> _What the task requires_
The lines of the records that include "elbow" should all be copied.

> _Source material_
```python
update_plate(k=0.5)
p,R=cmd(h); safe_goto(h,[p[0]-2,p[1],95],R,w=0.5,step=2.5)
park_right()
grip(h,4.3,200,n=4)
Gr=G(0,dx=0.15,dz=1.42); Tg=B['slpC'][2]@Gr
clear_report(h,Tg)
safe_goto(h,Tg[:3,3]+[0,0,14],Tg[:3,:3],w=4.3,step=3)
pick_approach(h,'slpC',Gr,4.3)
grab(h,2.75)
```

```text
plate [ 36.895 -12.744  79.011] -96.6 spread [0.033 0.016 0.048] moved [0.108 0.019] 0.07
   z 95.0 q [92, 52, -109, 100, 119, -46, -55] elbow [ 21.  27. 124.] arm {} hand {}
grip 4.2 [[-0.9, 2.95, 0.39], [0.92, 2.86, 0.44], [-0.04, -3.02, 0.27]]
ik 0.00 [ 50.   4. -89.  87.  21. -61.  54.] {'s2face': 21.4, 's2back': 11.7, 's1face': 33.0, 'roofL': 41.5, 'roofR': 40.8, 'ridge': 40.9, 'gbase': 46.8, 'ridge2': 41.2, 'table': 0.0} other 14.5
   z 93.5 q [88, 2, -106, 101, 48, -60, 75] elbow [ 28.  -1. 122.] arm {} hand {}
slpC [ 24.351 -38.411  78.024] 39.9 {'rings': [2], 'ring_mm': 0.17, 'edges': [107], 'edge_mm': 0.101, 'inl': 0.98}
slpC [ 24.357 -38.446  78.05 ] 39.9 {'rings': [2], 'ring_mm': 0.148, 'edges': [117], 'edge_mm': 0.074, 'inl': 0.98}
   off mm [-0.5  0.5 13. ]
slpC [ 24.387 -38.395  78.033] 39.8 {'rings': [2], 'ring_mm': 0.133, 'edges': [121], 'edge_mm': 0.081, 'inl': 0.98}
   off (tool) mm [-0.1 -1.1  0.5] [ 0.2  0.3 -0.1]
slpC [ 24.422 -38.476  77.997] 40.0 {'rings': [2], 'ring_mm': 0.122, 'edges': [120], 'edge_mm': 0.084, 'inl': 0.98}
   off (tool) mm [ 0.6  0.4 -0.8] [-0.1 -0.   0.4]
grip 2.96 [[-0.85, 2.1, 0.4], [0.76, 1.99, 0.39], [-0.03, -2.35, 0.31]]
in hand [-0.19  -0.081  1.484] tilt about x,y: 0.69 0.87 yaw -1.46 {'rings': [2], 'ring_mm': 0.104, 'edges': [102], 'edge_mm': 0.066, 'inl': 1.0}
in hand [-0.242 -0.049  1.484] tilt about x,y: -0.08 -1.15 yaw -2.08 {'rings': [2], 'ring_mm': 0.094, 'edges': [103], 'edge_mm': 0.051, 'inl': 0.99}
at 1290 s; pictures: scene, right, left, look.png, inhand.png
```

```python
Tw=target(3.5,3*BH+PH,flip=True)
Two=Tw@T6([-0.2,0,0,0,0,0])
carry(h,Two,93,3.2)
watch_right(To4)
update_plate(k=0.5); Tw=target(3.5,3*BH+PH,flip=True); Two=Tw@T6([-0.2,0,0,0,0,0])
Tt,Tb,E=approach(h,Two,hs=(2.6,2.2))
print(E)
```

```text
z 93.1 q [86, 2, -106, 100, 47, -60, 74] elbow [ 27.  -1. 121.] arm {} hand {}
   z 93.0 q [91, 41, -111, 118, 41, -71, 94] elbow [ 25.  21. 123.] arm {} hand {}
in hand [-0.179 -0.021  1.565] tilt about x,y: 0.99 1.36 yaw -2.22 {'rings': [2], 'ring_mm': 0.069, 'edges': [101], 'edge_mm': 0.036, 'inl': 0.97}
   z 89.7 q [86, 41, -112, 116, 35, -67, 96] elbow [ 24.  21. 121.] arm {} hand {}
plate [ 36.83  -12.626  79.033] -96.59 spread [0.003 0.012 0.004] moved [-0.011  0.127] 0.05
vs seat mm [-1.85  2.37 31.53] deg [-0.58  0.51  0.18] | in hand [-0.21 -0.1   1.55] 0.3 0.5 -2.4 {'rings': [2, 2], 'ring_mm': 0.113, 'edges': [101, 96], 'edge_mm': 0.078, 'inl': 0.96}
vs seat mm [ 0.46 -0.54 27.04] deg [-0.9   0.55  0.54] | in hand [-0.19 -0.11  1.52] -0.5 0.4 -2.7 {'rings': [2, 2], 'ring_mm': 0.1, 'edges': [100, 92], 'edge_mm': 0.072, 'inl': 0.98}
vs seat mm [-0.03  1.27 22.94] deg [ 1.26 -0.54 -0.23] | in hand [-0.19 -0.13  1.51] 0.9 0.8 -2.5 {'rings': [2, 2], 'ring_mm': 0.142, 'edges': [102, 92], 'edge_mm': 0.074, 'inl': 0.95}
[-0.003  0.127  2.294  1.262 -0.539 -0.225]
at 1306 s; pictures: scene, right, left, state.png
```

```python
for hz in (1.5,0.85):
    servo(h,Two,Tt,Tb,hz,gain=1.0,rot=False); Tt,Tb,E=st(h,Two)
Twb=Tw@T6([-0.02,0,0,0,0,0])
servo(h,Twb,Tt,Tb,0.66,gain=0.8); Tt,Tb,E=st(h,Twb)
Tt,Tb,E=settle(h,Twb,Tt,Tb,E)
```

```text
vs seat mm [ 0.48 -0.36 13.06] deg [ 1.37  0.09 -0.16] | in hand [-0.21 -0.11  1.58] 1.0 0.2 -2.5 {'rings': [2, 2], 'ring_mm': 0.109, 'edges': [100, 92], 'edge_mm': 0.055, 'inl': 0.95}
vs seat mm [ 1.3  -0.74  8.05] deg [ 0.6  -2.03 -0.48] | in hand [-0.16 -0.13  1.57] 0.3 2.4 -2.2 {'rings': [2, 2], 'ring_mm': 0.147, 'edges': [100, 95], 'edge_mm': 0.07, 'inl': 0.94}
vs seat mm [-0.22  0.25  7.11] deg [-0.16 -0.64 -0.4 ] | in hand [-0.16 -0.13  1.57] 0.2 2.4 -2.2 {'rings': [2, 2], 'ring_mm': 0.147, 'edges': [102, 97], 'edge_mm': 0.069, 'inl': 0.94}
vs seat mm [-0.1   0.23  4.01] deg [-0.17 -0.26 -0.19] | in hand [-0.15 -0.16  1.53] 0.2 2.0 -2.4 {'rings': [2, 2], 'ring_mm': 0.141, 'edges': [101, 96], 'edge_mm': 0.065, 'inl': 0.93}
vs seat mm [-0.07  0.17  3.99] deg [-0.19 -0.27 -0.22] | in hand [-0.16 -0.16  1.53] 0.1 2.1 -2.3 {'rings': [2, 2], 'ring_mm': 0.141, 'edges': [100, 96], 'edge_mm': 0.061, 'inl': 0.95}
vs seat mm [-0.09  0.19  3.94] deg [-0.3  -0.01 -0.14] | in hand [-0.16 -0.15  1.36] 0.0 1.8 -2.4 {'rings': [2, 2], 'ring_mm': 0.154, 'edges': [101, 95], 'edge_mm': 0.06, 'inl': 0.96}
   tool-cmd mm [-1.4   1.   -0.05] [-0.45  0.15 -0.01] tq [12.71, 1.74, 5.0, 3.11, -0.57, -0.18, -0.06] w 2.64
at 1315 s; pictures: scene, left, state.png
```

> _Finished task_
   z 95.0 q [92, 52, -109, 100, 119, -46, -55] elbow [ 21.  27. 124.] arm {} hand {}
   z 93.5 q [88, 2, -106, 101, 48, -60, 75] elbow [ 28.  -1. 122.] arm {} hand {}
z 93.1 q [86, 2, -106, 100, 47, -60, 74] elbow [ 27.  -1. 121.] arm {} hand {}
   z 93.0 q [91, 41, -111, 118, 41, -71, 94] elbow [ 25.  21. 123.] arm {} hand {}
   z 89.7 q [86, 41, -112, 116, 35, -67, 96] elbow [ 24.  21. 121.] arm {} hand {}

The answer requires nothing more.